Alcohol Kills 1 in 8 Americans Under 65, CDC Finds

Alcohol Kills 1 in 8 Americans Under 65, CDC Finds

America’s alcohol habit comes with a hefty annual death toll, new research shows. The study estimates that excess drinking is responsible for one of every eight deaths in Americans between the ages of 20 to 64 every year. And though younger people are less likely to die in general, alcohol might help cause one in every five deaths among adults below the age of 50.

It’s long been clear that drinking alcohol can be deadly, especially chronically heavy or binge drinking. But scientists from the Centres for Disease Control and Prevention wanted a better understanding of how much alcohol can contribute to deaths that might not be entirely caused by it, such as certain cancers. So they decided to analyse recent years’ worth of mortality data as well as data on how often Americans are drinking. They then applied this data to newly calculated estimates of how much alcohol fully and partially contributes to various acute and chronic causes of death (a fully attributable death, for instance, would be someone dying from alcoholic liver disease).

Earlier this year, the CDC released their updated numbers for the country as a whole. They now estimate that excessive alcohol use is responsible for more than 140,000 deaths in the United States annually — up from their previous estimate of 95,000 alcohol-related deaths a year. But these new findings, published in JAMA Network Open on Tuesday, show that many of these deaths are happening among working-age Americans.

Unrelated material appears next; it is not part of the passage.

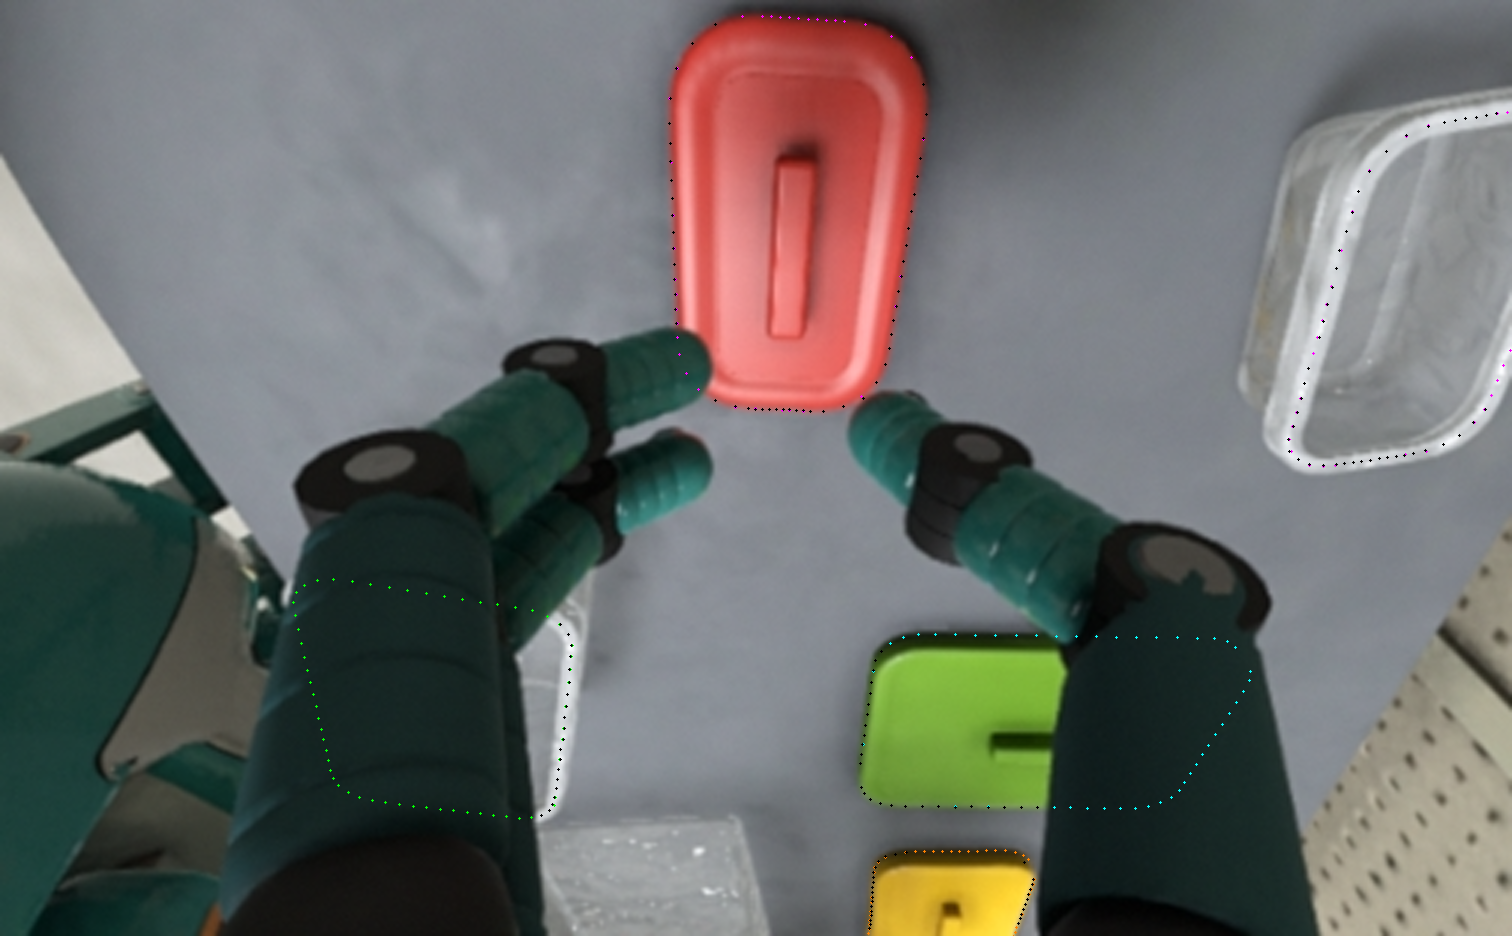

Between 2015 to 2019, there were an average 694,660 annual deaths among adults aged 20 to 64 years. About 13% of these deaths (nearly 90,000 a year) were attributable to excessive alcohol use, the researchers found. And for Americans between the ages of 20 to 49, excessive alcohol use helped cause about 20% of deaths during the same time period (about 45,000 a year).

These new figures may still undersell the harms of alcohol, the authors note. Some alcohol-related deaths among people who quit drinking might have been missed due to the study’s design, for instance. And there’s a lack of relevant data on how much alcohol can contribute to some causes of death in the U.S., such as HIV/AIDS. These estimates also predate the emergence of covid-19 and other data have shown that alcohol consumption, and by extension, alcohol-related deaths, only worsened during the first year of the pandemic.

While drinking isn’t going to fall out of favour anytime soon, the authors say that more can be done to mitigate its harms.

“These premature deaths could be reduced through increased implementation of evidence-based alcohol policies (eg, increasing alcohol taxes, regulating alcohol outlet density), and alcohol screening and brief intervention,” they wrote.